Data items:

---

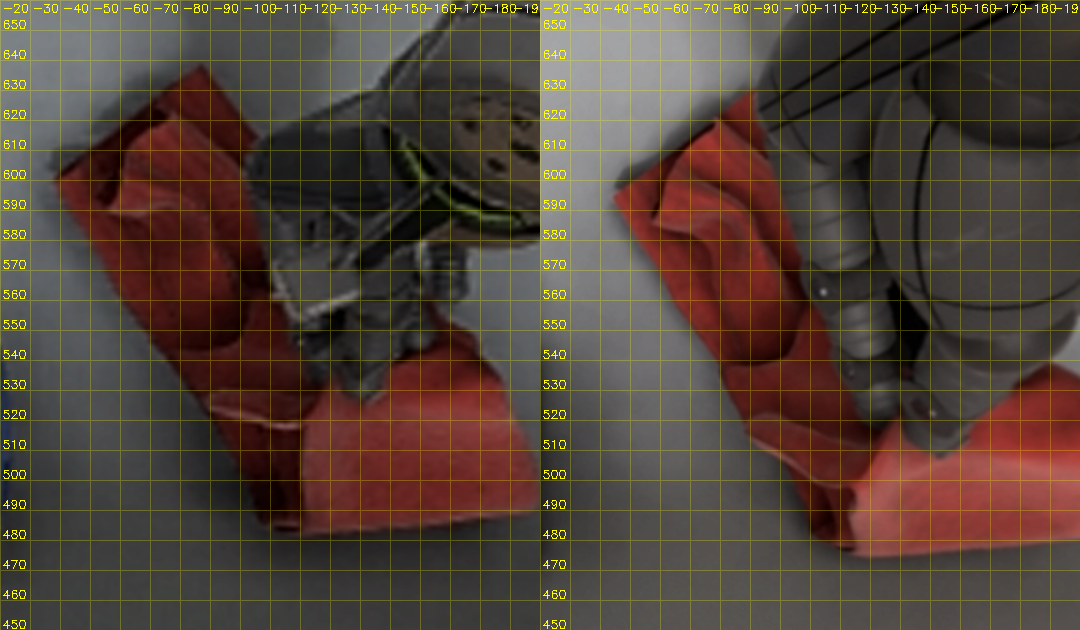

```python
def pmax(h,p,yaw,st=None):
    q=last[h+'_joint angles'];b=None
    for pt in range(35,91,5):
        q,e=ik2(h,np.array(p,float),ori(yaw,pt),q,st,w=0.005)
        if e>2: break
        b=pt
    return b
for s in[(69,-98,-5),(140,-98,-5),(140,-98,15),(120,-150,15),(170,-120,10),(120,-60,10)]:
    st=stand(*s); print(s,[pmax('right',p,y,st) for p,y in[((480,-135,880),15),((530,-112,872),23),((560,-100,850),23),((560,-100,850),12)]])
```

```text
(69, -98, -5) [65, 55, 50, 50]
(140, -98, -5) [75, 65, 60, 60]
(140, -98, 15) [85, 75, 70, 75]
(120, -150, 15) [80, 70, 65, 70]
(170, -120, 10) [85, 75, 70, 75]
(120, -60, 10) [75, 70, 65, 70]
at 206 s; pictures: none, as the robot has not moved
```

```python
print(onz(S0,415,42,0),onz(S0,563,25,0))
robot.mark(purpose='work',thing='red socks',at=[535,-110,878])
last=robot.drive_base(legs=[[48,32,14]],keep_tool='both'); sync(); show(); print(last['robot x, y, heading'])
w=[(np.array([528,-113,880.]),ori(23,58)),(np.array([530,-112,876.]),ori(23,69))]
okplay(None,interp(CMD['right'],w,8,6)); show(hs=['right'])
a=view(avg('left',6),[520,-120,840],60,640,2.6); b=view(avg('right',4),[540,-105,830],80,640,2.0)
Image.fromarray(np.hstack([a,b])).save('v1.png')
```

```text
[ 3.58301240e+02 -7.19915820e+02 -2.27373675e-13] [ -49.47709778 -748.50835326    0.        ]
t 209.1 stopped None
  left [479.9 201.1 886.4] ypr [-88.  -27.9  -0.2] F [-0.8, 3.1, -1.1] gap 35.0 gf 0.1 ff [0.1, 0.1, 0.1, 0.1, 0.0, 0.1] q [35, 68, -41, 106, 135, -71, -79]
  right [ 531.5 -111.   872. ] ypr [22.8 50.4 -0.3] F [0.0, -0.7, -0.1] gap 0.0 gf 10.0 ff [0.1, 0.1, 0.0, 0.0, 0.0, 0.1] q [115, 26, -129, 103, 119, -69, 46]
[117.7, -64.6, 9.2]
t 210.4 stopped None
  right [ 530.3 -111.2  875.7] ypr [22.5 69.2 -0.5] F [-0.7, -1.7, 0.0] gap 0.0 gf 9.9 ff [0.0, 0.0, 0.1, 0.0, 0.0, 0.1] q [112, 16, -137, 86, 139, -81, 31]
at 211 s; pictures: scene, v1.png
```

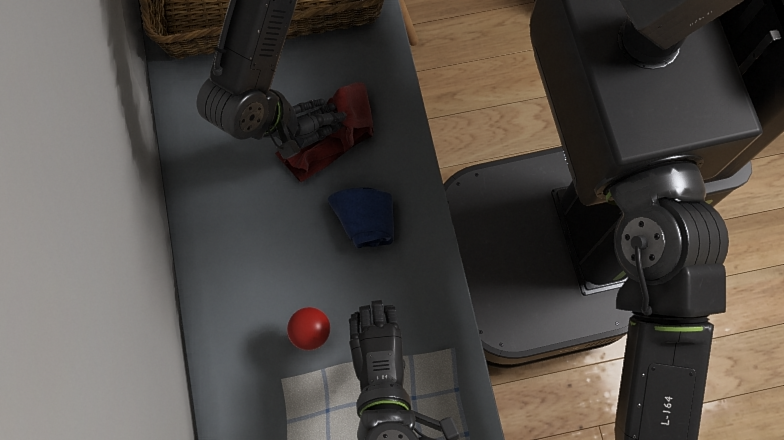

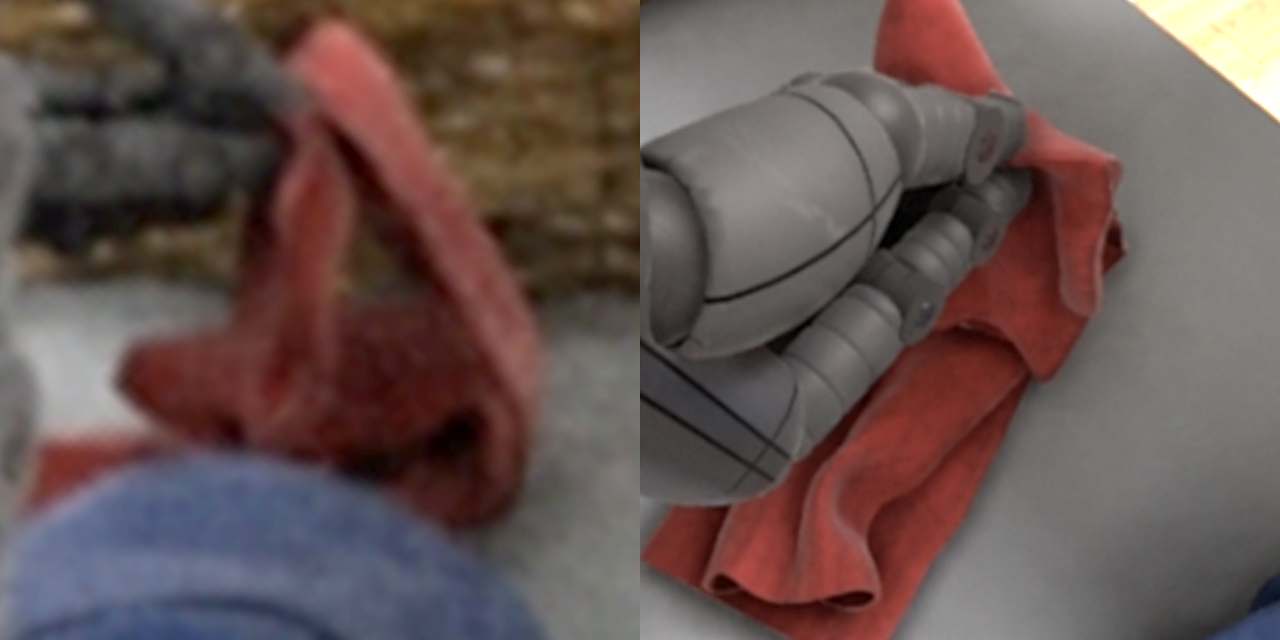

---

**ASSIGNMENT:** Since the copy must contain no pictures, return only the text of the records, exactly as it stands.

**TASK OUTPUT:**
```python
def pmax(h,p,yaw,st=None):
    q=last[h+'_joint angles'];b=None
    for pt in range(35,91,5):
        q,e=ik2(h,np.array(p,float),ori(yaw,pt),q,st,w=0.005)
        if e>2: break
        b=pt
    return b
for s in[(69,-98,-5),(140,-98,-5),(140,-98,15),(120,-150,15),(170,-120,10),(120,-60,10)]:
    st=stand(*s); print(s,[pmax('right',p,y,st) for p,y in[((480,-135,880),15),((530,-112,872),23),((560,-100,850),23),((560,-100,850),12)]])
```

```text
(69, -98, -5) [65, 55, 50, 50]
(140, -98, -5) [75, 65, 60, 60]
(140, -98, 15) [85, 75, 70, 75]
(120, -150, 15) [80, 70, 65, 70]
(170, -120, 10) [85, 75, 70, 75]
(120, -60, 10) [75, 70, 65, 70]
at 206 s; pictures: none, as the robot has not moved
```

```python
print(onz(S0,415,42,0),onz(S0,563,25,0))
robot.mark(purpose='work',thing='red socks',at=[535,-110,878])
last=robot.drive_base(legs=[[48,32,14]],keep_tool='both'); sync(); show(); print(last['robot x, y, heading'])
w=[(np.array([528,-113,880.]),ori(23,58)),(np.array([530,-112,876.]),ori(23,69))]
okplay(None,interp(CMD['right'],w,8,6)); show(hs=['right'])
a=view(avg('left',6),[520,-120,840],60,640,2.6); b=view(avg('right',4),[540,-105,830],80,640,2.0)
Image.fromarray(np.hstack([a,b])).save('v1.png')
```

```text
[ 3.58301240e+02 -7.19915820e+02 -2.27373675e-13] [ -49.47709778 -748.50835326    0.        ]
t 209.1 stopped None
  left [479.9 201.1 886.4] ypr [-88.  -27.9  -0.2] F [-0.8, 3.1, -1.1] gap 35.0 gf 0.1 ff [0.1, 0.1, 0.1, 0.1, 0.0, 0.1] q [35, 68, -41, 106, 135, -71, -79]
  right [ 531.5 -111.   872. ] ypr [22.8 50.4 -0.3] F [0.0, -0.7, -0.1] gap 0.0 gf 10.0 ff [0.1, 0.1, 0.0, 0.0, 0.0, 0.1] q [115, 26, -129, 103, 119, -69, 46]
[117.7, -64.6, 9.2]
t 210.4 stopped None
  right [ 530.3 -111.2  875.7] ypr [22.5 69.2 -0.5] F [-0.7, -1.7, 0.0] gap 0.0 gf 9.9 ff [0.0, 0.0, 0.1, 0.0, 0.0, 0.1] q [112, 16, -137, 86, 139, -81, 31]
at 211 s; pictures: scene, v1.png
```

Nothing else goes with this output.